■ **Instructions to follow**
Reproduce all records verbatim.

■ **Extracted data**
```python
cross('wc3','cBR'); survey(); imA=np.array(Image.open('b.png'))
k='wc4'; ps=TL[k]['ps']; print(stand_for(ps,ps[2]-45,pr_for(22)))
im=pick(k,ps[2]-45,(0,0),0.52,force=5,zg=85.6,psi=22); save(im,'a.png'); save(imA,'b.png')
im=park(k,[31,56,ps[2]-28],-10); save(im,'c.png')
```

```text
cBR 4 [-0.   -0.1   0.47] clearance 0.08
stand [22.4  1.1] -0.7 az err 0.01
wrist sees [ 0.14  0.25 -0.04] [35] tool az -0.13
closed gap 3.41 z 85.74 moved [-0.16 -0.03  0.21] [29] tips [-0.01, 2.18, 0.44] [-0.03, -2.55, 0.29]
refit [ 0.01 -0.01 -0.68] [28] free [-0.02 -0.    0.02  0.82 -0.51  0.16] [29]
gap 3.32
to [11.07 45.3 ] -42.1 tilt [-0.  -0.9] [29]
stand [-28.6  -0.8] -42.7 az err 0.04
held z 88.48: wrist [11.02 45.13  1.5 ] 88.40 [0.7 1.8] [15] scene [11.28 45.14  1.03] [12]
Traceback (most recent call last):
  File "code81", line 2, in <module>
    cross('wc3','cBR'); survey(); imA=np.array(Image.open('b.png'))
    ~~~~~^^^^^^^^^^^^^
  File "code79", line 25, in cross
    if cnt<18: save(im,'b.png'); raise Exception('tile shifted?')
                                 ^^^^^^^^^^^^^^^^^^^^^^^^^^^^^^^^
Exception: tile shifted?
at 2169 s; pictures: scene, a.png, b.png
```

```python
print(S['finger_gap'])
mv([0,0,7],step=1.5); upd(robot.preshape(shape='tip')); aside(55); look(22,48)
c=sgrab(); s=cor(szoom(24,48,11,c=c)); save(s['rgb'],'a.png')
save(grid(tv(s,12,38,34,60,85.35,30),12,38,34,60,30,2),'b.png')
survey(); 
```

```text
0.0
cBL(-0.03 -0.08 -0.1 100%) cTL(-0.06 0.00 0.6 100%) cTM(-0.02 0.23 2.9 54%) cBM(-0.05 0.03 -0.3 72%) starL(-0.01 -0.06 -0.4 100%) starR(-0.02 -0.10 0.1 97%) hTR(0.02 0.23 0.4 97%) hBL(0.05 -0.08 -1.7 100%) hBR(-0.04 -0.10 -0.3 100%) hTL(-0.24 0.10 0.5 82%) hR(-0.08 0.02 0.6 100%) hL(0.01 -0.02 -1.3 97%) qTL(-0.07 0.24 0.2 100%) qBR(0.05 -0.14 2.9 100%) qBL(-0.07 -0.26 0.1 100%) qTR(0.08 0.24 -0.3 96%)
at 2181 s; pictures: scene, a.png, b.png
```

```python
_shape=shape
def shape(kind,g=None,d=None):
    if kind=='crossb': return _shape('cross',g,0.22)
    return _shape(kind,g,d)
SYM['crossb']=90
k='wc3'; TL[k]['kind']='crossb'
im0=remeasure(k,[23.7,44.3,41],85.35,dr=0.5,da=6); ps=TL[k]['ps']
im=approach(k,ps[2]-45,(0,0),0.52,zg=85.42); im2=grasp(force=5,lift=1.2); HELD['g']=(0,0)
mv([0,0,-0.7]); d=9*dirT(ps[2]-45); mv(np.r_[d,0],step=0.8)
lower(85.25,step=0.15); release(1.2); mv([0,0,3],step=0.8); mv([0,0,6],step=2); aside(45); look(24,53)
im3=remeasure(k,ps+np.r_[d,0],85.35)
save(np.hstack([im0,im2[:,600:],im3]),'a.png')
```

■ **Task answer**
```python
cross('wc3','cBR'); survey(); imA=np.array(Image.open('b.png'))
k='wc4'; ps=TL[k]['ps']; print(stand_for(ps,ps[2]-45,pr_for(22)))
im=pick(k,ps[2]-45,(0,0),0.52,force=5,zg=85.6,psi=22); save(im,'a.png'); save(imA,'b.png')
im=park(k,[31,56,ps[2]-28],-10); save(im,'c.png')
```

```text
cBR 4 [-0.   -0.1   0.47] clearance 0.08
stand [22.4  1.1] -0.7 az err 0.01
wrist sees [ 0.14  0.25 -0.04] [35] tool az -0.13
closed gap 3.41 z 85.74 moved [-0.16 -0.03  0.21] [29] tips [-0.01, 2.18, 0.44] [-0.03, -2.55, 0.29]
refit [ 0.01 -0.01 -0.68] [28] free [-0.02 -0.    0.02  0.82 -0.51  0.16] [29]
gap 3.32
to [11.07 45.3 ] -42.1 tilt [-0.  -0.9] [29]
stand [-28.6  -0.8] -42.7 az err 0.04
held z 88.48: wrist [11.02 45.13  1.5 ] 88.40 [0.7 1.8] [15] scene [11.28 45.14  1.03] [12]
Traceback (most recent call last):
  File "code81", line 2, in <module>
    cross('wc3','cBR'); survey(); imA=np.array(Image.open('b.png'))
    ~~~~~^^^^^^^^^^^^^
  File "code79", line 25, in cross
    if cnt<18: save(im,'b.png'); raise Exception('tile shifted?')
                                 ^^^^^^^^^^^^^^^^^^^^^^^^^^^^^^^^
Exception: tile shifted?
at 2169 s; pictures: scene, a.png, b.png
```

```python
print(S['finger_gap'])
mv([0,0,7],step=1.5); upd(robot.preshape(shape='tip')); aside(55); look(22,48)
c=sgrab(); s=cor(szoom(24,48,11,c=c)); save(s['rgb'],'a.png')
save(grid(tv(s,12,38,34,60,85.35,30),12,38,34,60,30,2),'b.png')
survey(); 
```

```text
0.0
cBL(-0.03 -0.08 -0.1 100%) cTL(-0.06 0.00 0.6 100%) cTM(-0.02 0.23 2.9 54%) cBM(-0.05 0.03 -0.3 72%) starL(-0.01 -0.06 -0.4 100%) starR(-0.02 -0.10 0.1 97%) hTR(0.02 0.23 0.4 97%) hBL(0.05 -0.08 -1.7 100%) hBR(-0.04 -0.10 -0.3 100%) hTL(-0.24 0.10 0.5 82%) hR(-0.08 0.02 0.6 100%) hL(0.01 -0.02 -1.3 97%) qTL(-0.07 0.24 0.2 100%) qBR(0.05 -0.14 2.9 100%) qBL(-0.07 -0.26 0.1 100%) qTR(0.08 0.24 -0.3 96%)
at 2181 s; pictures: scene, a.png, b.png
```

```python
_shape=shape
def shape(kind,g=None,d=None):
    if kind=='crossb': return _shape('cross',g,0.22)
    return _shape(kind,g,d)
SYM['crossb']=90
k='wc3'; TL[k]['kind']='crossb'
im0=remeasure(k,[23.7,44.3,41],85.35,dr=0.5,da=6); ps=TL[k]['ps']
im=approach(k,ps[2]-45,(0,0),0.52,zg=85.42); im2=grasp(force=5,lift=1.2); HELD['g']=(0,0)
mv([0,0,-0.7]); d=9*dirT(ps[2]-45); mv(np.r_[d,0],step=0.8)
lower(85.25,step=0.15); release(1.2); mv([0,0,3],step=0.8); mv([0,0,6],step=2); aside(45); look(24,53)
im3=remeasure(k,ps+np.r_[d,0],85.35)
save(np.hstack([im0,im2[:,600:],im3]),'a.png')
```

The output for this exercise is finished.